Meski demikian, Irfan mengaku bahwa pembicaraan dengan Jokowi hanya sebatas berdiskusi dan menerima masukan. Bukan keputusan politik yang diambil bersama partai koalisi. Adapun selain Arsul dan Irfan, sejumlah politisi lain yang nampak ikut dalam pertemuan tersebut adalah politisi Golkar Ace Hasan, Polisi NasDem Irma Suryani, hingga politisi PDI Perjuangan Budiman Sudjatmiko.

Sinyal Jokowi ini sebelumnya juga sudah ditegaskan oleh Kementerian Dalam Negeri (Kemendagri) yang menegaskan bahwa keberadaan RUU Pemilu tidak akan merubah keputusan bahwa Pilkada tetap digelar pada tahun 2024 sesuai dengan UU Nomor 10 Tahun 2016 tentang Pilkada.

Dalam UU Nomor 10 Tahun 2016 dalam pasal 201 ayat 8 menjadi 'Pemungutan suara serentak nasional dalam Pemilihan Gubernur dan Wakil Gubernur, Bupati dan Wakil Bupati, serta Walikota dan Wakil Walikota di seluruh wilayah Negara Kesatuan Republik Indonesia dilaksanakan pada bulan November 2024'.

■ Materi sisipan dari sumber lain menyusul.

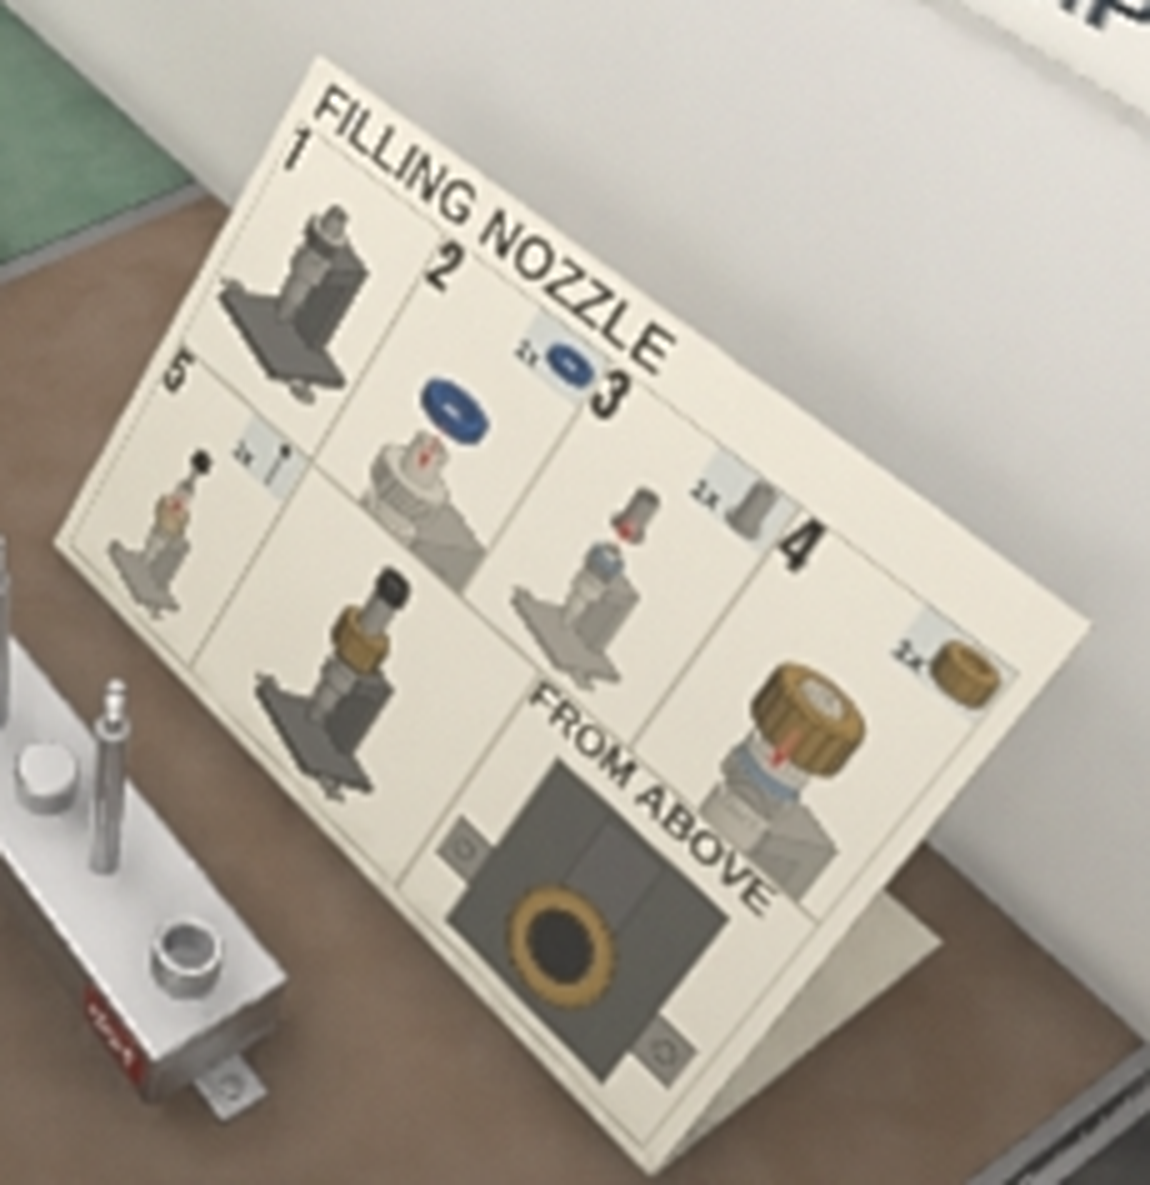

"Oleh karenanya, mestinya pelaksanaan pemilihan kepala daerah tetap sesuai dengan UU yang ada, yaitu dilaksanakan serentak di seluruh wilayah negara indonesia pada tahun 2024," kata Dirjen Politik dan Pemerintahan Umum Kemendagri, Bahtiar melalui keterangan tertulis, Jumat (29/1/2021).

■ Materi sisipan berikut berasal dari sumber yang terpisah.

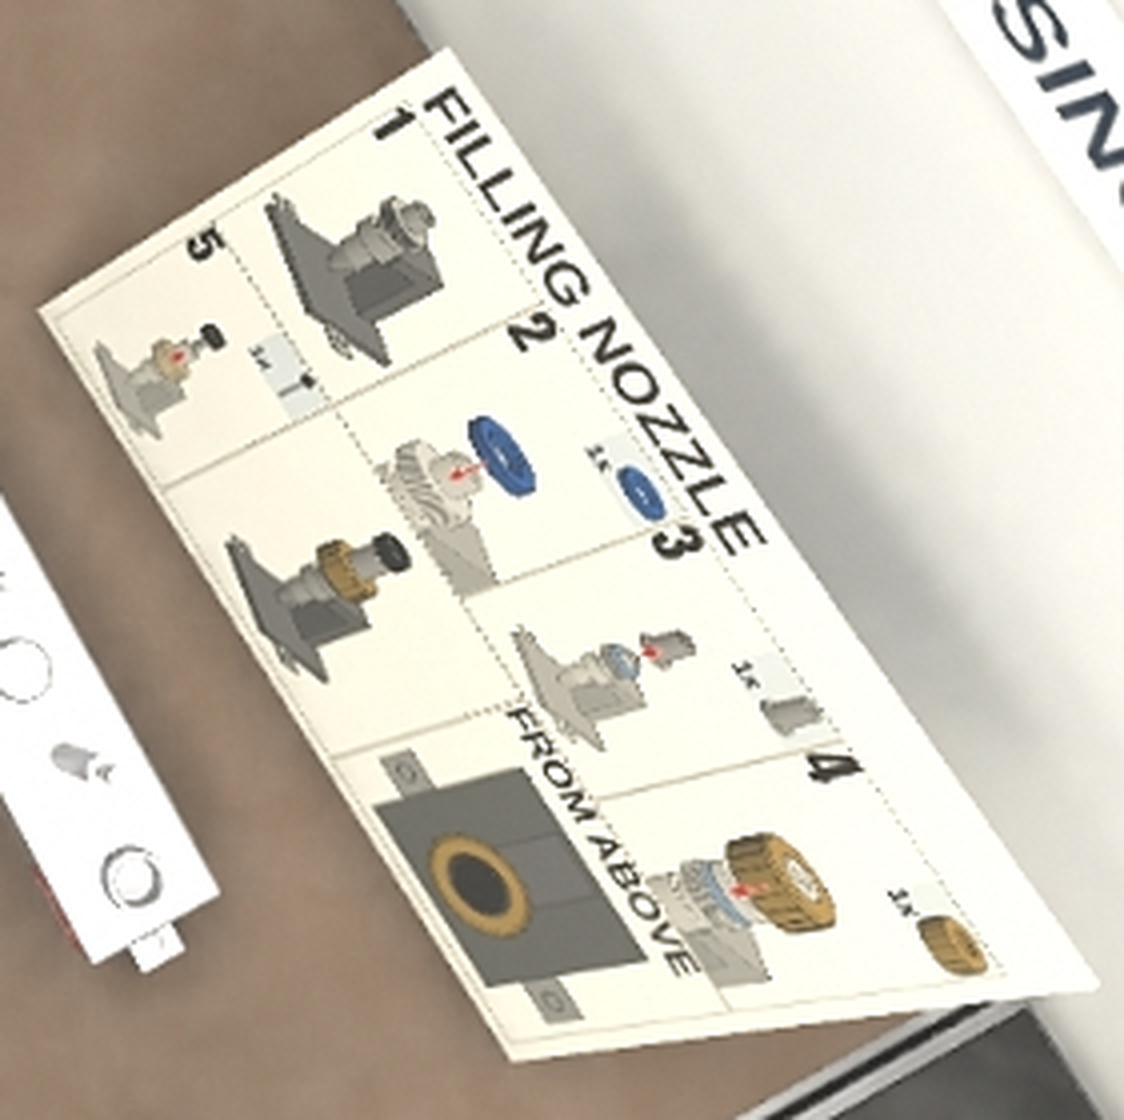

Dia menegaskan, pelaksanaan Pilkada serentak 2024 merupakan amanat UU yang perlu dilaksanakan, dan dievaluasi usai pelaksanaannya. Sehingga evaluasi tersebut dapat menjadi dasar dalam menentukan apakah revisi perlu dilakukan atau tidak.

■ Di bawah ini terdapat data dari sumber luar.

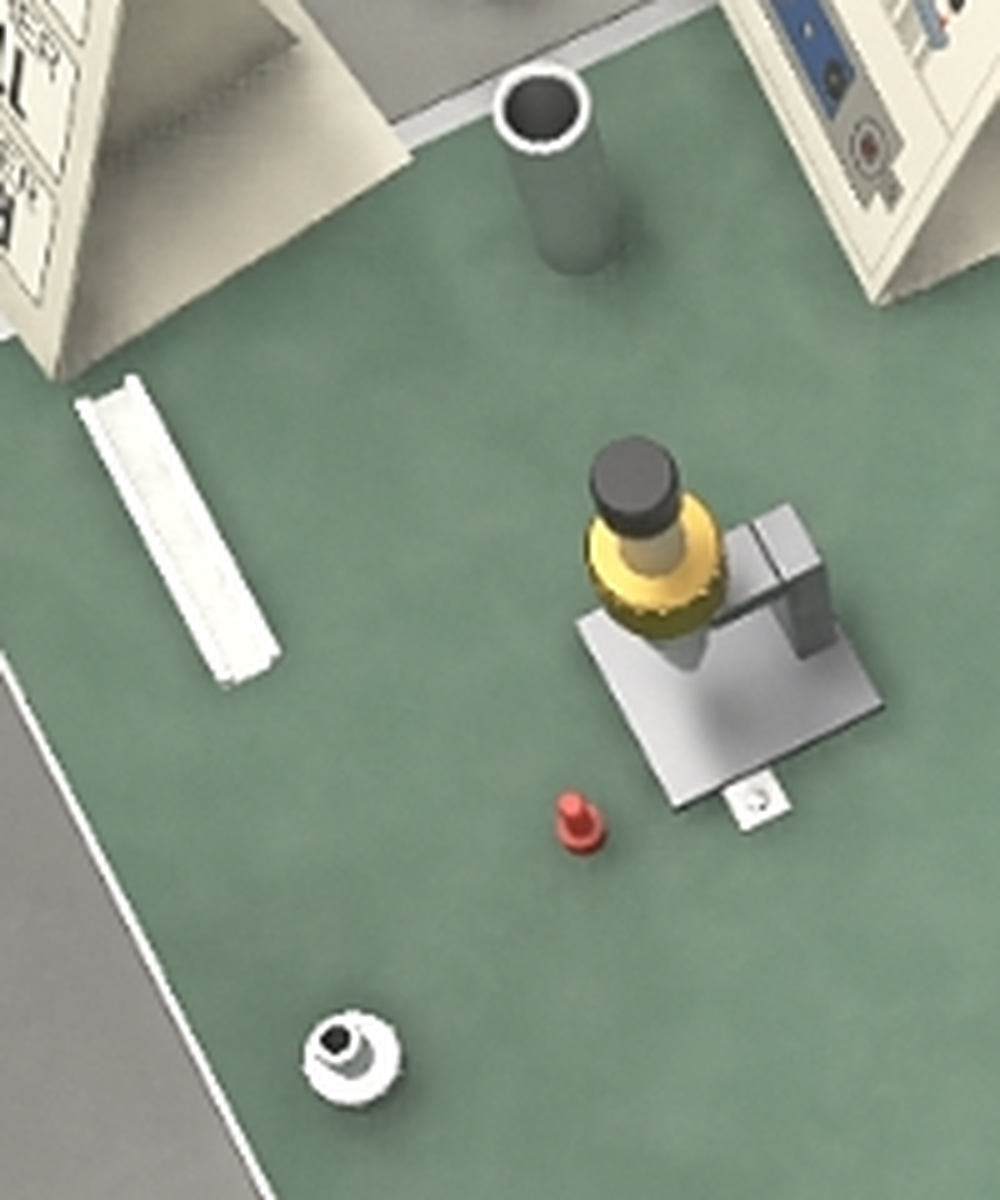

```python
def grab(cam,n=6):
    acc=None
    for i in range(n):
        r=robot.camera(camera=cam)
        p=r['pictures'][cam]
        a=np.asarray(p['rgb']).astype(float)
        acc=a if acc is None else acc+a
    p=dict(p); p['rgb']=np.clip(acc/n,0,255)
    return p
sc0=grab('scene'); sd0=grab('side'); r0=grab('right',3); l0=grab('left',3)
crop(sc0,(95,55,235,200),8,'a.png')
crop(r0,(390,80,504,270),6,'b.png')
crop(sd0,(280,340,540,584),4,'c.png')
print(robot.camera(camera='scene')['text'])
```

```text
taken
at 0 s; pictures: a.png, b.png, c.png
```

"UU tersebut mestinya dilaksanakan dulu, nah kalau sudah dilaksanakan nanti tahun 2024, dievaluasi, hasil evaluasi itu lah yang menentukan apakah UU Nomor 10 tahun 2016 itu harus kita ubah kembali atau tidak, nah tetapi mestinya kita laksanakan dulu," katanya.